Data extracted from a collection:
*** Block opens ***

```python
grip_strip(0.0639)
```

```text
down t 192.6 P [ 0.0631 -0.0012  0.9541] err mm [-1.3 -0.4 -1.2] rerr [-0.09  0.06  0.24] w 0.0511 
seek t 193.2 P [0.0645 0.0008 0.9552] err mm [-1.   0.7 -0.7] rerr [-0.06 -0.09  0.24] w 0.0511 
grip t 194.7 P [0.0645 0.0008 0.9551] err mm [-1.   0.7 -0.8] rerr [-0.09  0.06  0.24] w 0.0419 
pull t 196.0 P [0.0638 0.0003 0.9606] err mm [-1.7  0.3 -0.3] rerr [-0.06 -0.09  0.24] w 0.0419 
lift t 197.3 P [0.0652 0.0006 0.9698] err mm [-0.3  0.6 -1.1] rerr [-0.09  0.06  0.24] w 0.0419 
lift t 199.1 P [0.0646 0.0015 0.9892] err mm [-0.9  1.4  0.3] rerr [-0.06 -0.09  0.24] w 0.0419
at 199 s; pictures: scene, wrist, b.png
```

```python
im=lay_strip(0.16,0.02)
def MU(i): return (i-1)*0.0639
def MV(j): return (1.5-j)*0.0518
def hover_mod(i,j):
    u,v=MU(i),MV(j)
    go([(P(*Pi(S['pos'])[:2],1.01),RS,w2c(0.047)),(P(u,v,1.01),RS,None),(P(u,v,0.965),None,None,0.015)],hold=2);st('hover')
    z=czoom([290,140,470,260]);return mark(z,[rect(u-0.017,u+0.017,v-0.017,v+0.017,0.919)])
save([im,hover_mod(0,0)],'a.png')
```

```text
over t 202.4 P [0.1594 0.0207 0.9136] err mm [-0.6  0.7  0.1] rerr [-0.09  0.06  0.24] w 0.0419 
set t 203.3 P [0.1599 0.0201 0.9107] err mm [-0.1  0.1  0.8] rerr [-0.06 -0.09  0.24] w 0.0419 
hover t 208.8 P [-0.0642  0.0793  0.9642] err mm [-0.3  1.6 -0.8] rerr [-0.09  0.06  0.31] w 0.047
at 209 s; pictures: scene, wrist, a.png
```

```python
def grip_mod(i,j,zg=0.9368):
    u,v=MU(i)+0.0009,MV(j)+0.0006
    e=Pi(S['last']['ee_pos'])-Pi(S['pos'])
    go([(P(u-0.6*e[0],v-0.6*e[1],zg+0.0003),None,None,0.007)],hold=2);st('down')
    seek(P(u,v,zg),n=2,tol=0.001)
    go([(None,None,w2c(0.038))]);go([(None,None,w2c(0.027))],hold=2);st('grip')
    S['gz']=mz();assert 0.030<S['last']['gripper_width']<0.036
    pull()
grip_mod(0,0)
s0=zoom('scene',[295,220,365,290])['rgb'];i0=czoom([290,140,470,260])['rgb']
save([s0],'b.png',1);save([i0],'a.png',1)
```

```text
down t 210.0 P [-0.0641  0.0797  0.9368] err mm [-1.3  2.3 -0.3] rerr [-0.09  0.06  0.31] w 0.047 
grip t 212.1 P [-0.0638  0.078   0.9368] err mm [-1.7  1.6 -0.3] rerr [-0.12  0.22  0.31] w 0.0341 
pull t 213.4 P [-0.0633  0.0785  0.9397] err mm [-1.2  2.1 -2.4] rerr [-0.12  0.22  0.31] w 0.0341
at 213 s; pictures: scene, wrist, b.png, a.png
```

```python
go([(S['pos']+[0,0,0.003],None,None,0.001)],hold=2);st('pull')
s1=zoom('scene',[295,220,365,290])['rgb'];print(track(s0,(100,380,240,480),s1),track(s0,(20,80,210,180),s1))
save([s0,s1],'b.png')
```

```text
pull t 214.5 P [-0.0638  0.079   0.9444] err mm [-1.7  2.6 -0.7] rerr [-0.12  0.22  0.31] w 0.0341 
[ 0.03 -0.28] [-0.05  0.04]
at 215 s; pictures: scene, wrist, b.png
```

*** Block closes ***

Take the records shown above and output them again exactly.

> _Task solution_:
```python
grip_strip(0.0639)
```

```text
down t 192.6 P [ 0.0631 -0.0012  0.9541] err mm [-1.3 -0.4 -1.2] rerr [-0.09  0.06  0.24] w 0.0511 
seek t 193.2 P [0.0645 0.0008 0.9552] err mm [-1.   0.7 -0.7] rerr [-0.06 -0.09  0.24] w 0.0511 
grip t 194.7 P [0.0645 0.0008 0.9551] err mm [-1.   0.7 -0.8] rerr [-0.09  0.06  0.24] w 0.0419 
pull t 196.0 P [0.0638 0.0003 0.9606] err mm [-1.7  0.3 -0.3] rerr [-0.06 -0.09  0.24] w 0.0419 
lift t 197.3 P [0.0652 0.0006 0.9698] err mm [-0.3  0.6 -1.1] rerr [-0.09  0.06  0.24] w 0.0419 
lift t 199.1 P [0.0646 0.0015 0.9892] err mm [-0.9  1.4  0.3] rerr [-0.06 -0.09  0.24] w 0.0419
at 199 s; pictures: scene, wrist, b.png
```

```python
im=lay_strip(0.16,0.02)
def MU(i): return (i-1)*0.0639
def MV(j): return (1.5-j)*0.0518
def hover_mod(i,j):
    u,v=MU(i),MV(j)
    go([(P(*Pi(S['pos'])[:2],1.01),RS,w2c(0.047)),(P(u,v,1.01),RS,None),(P(u,v,0.965),None,None,0.015)],hold=2);st('hover')
    z=czoom([290,140,470,260]);return mark(z,[rect(u-0.017,u+0.017,v-0.017,v+0.017,0.919)])
save([im,hover_mod(0,0)],'a.png')
```

```text
over t 202.4 P [0.1594 0.0207 0.9136] err mm [-0.6  0.7  0.1] rerr [-0.09  0.06  0.24] w 0.0419 
set t 203.3 P [0.1599 0.0201 0.9107] err mm [-0.1  0.1  0.8] rerr [-0.06 -0.09  0.24] w 0.0419 
hover t 208.8 P [-0.0642  0.0793  0.9642] err mm [-0.3  1.6 -0.8] rerr [-0.09  0.06  0.31] w 0.047
at 209 s; pictures: scene, wrist, a.png
```

```python
def grip_mod(i,j,zg=0.9368):
    u,v=MU(i)+0.0009,MV(j)+0.0006
    e=Pi(S['last']['ee_pos'])-Pi(S['pos'])
    go([(P(u-0.6*e[0],v-0.6*e[1],zg+0.0003),None,None,0.007)],hold=2);st('down')
    seek(P(u,v,zg),n=2,tol=0.001)
    go([(None,None,w2c(0.038))]);go([(None,None,w2c(0.027))],hold=2);st('grip')
    S['gz']=mz();assert 0.030<S['last']['gripper_width']<0.036
    pull()
grip_mod(0,0)
s0=zoom('scene',[295,220,365,290])['rgb'];i0=czoom([290,140,470,260])['rgb']
save([s0],'b.png',1);save([i0],'a.png',1)
```

```text
down t 210.0 P [-0.0641  0.0797  0.9368] err mm [-1.3  2.3 -0.3] rerr [-0.09  0.06  0.31] w 0.047 
grip t 212.1 P [-0.0638  0.078   0.9368] err mm [-1.7  1.6 -0.3] rerr [-0.12  0.22  0.31] w 0.0341 
pull t 213.4 P [-0.0633  0.0785  0.9397] err mm [-1.2  2.1 -2.4] rerr [-0.12  0.22  0.31] w 0.0341
at 213 s; pictures: scene, wrist, b.png, a.png
```

```python
go([(S['pos']+[0,0,0.003],None,None,0.001)],hold=2);st('pull')
s1=zoom('scene',[295,220,365,290])['rgb'];print(track(s0,(100,380,240,480),s1),track(s0,(20,80,210,180),s1))
save([s0,s1],'b.png')
```

```text
pull t 214.5 P [-0.0638  0.079   0.9444] err mm [-1.7  2.6 -0.7] rerr [-0.12  0.22  0.31] w 0.0341 
[ 0.03 -0.28] [-0.05  0.04]
at 215 s; pictures: scene, wrist, b.png
```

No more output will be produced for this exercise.